Глава двадцать третья
ДАЛЬНИЕ ПРОВОДЫ -- ЛИШНИЕ СЛЕЗЫ
Еще, однако, до проводов Данилы надо было проводить из Сечи отставленного кошевого. Проводы эти состоялись во внутреннем коше уже полчаса спустя по окончании рады. Когда Самойло Кошка вместе с дочерью, одетые оба по-дорожному, вышли из кошевого куреня на крыльцо, там ожидало их все сечевое начальство.
– - Спасибо вам, добрые товарищи, за хлеб-соль и верную дружбу!
– - сказал Кошка, отвешивая бывшим товарищам и подчиненным низкий-пренизкий поклон.
– - Храни вас Бог и Пресвятая Матерь Божия!
– - И тебя тоже, -- был единогласный ответ.
Первым прощаться со своим предместником подошел новый кошевой и троекратно накрест обнялся с ним и расцеловался.
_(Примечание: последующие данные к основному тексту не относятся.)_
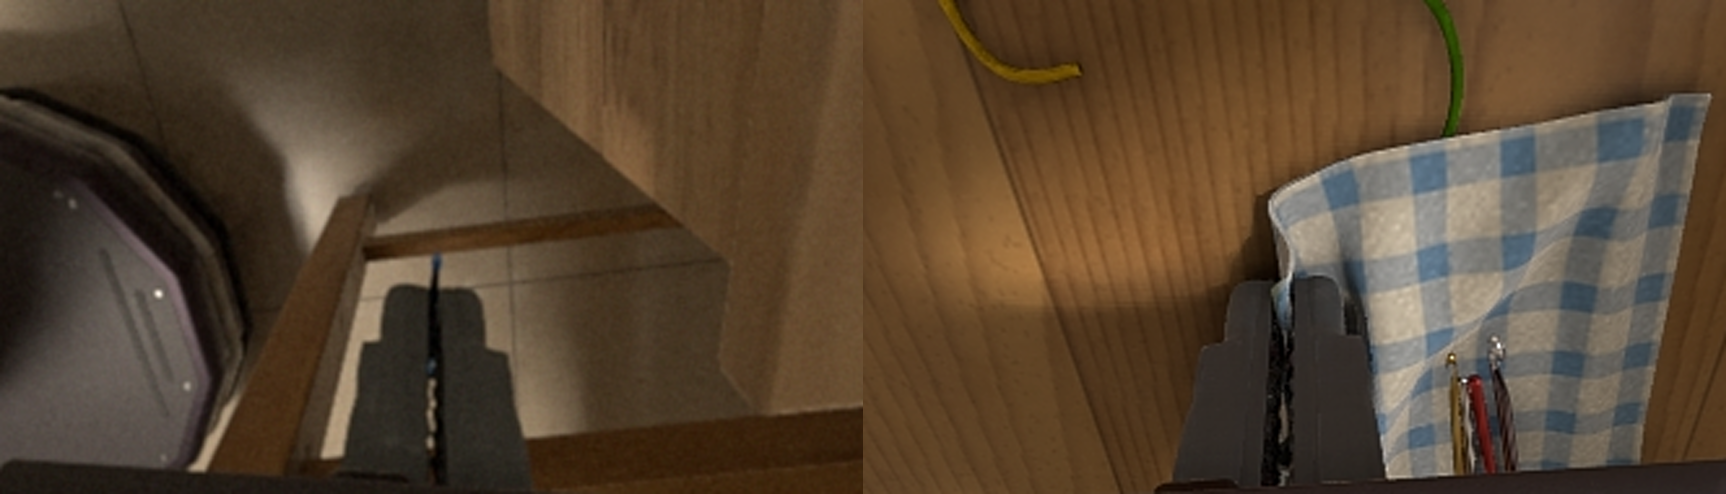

За ним сделали то же пан судья, пан писарь и пан есаул, потом сечевые батьки и наконец все 38 куренных атаманов.
Никому не было дела до Груши,
Сам не зная как, Курбский очутился уже около нее, взял ее за руку.
– - Кручина у тебя словно не отошла еще от сердца?
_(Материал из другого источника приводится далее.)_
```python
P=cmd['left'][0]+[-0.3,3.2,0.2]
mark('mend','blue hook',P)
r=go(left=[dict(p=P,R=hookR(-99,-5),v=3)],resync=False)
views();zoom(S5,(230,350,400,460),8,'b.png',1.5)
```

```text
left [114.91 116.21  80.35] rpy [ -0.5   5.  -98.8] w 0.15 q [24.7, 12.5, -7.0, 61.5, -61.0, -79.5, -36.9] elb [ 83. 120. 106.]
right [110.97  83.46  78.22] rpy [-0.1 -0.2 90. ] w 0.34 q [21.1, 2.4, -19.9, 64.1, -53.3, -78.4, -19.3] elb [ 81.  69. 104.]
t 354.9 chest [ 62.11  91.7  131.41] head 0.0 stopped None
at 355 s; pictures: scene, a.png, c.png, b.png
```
– - спросил он и стал убеждать ее, что ей не то что убиваться, а радоваться надо: теперь ее уже не разлучишь с родителем, и будет она ему в жизни красным солнышком...
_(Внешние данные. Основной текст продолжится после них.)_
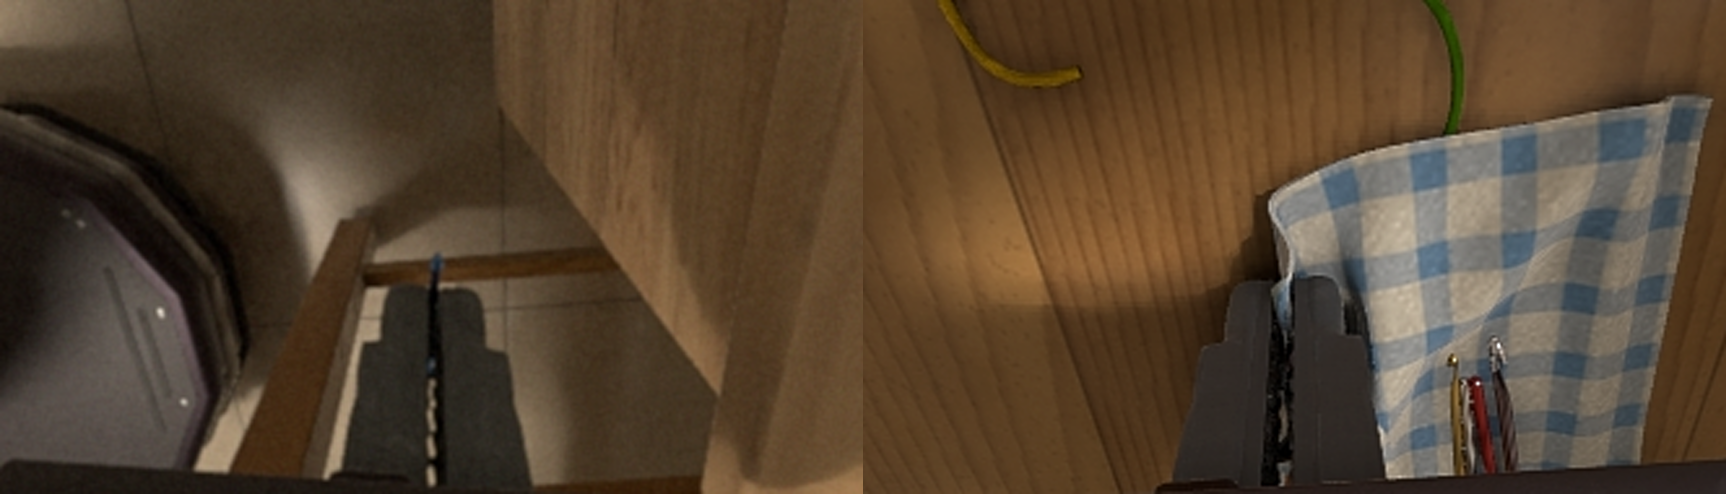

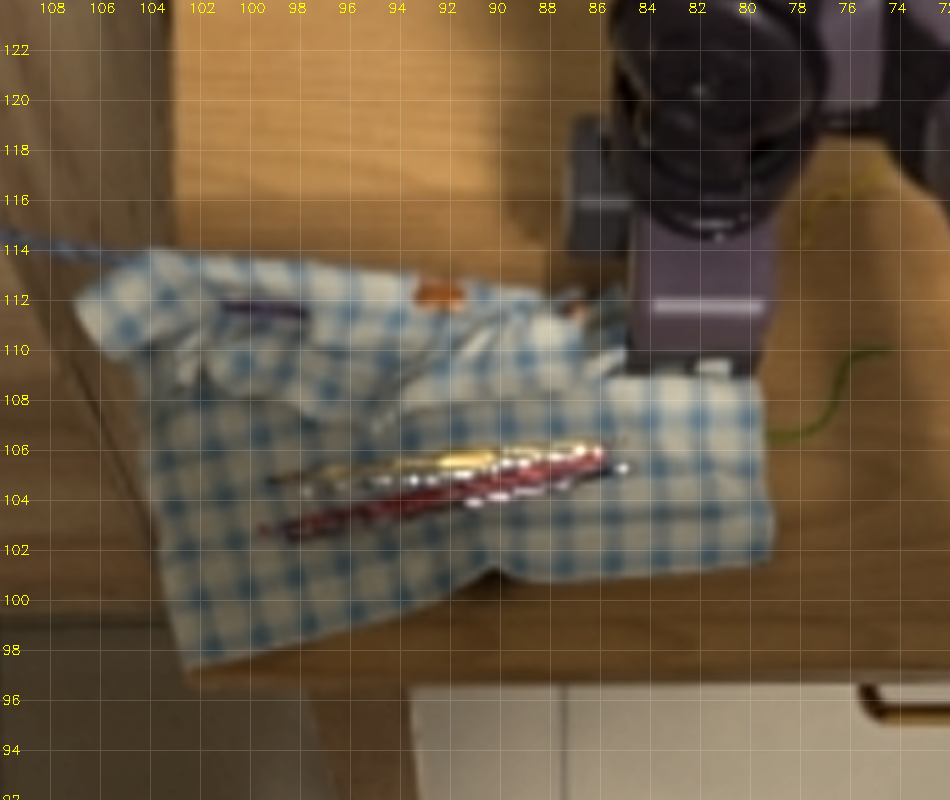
Руки своей девочка у него не отнимала, но рука ее была холодна как лед, а из-под ресниц ее выкатились две крупные слезы.
– - За батькой моим я ходить-то буду...
– - пролепетала она, всхлипнув.
– - Кручинюсь я не об нем и не о себе...
– - А о ком же?
Сквозь слезы она взглянула на него так, что ему нельзя было догадаться; потом тотчас опять застенчиво потупилась и произнесла чуть слышно:
– - Мне сказывал Данило... Не след бы мне может, говорить с тобой об этом... Что у тебя будто есть...
Она запнулась.
– - Что у меня есть?
– - спросил Курбский, нахмурясь и видимо смутившись.
– - Нареченная...
– - Что за безлепица! Нет у меня никакой нареченной...
– - Не отпирайся, пожалуй! Ведь мы с тобой все равно уже не увидимся. Так смотри же, женись на ней поскорее и будь ей верен -- будь ей верен до гроба...
– - Но клянусь тебе, чем хочешь...
– - Не клянись понапрасну! Не бери греха на душу!
– - Право же, милая, заверяю тебя, я с ней и не думал обручаться...
– - Стало быть, есть все-таки чаровница, дорогая твоему сердцу? И ты рад был бы на ней жениться? Правда ведь, правда? Вот видишь, ты не умеешь лгать, молчишь; значит, правда!
Если бы и не молчание, то омрачившиеся черты Курбского выдали бы девочке, что она недалека от истины.
– - Хоть и хотел бы, да не могу я на ней жениться!
– - вырвалось у него против воли.
– - Почему не можешь? Ведь она, верно, тоже по тебе сохнет и сокрушается?
"Сказать ей или нет, что жениться он не может по простой причине: потому что он уже давно женат на другой, насильно женат, но все же неразрывно?"
От какого бы то ни было ответа освободил его отец девочки: распростившись со старыми товарищами, Кошка окликнул дочку и, опираясь на ее руку, заковылял из внутреннего коша на сечевую площадь, а оттуда к "пролазу" из Сечи. Два молодчика, по знаку Ревы, повели за ними их оседланных коней, а сам Рева с остальным войсковым начальством двинулся следом. Пошел за ними в тяжелом раздумье и Курбский.
– - Не поскорби за спрос, милый княже, -- услышал он тут около себя голос Савки Коваля.
– - Знает ли паненка Аграфена Самойловна дорогу до Белагорода?
– - До Белагорода?
– - недоумевая, повторил Курбский.
– - Да! Я забыл, что ведь они белагородские... Как ей знать-то? Ехали мы сюда от Самарской пустыни водой сперва порогами, а потом от Ненасытца хоть и степью, да безлунною ночью.
– - То-то вишь! А у батьки ее память совсем, поди, отшибло. Как бы им с дороги не сбиться!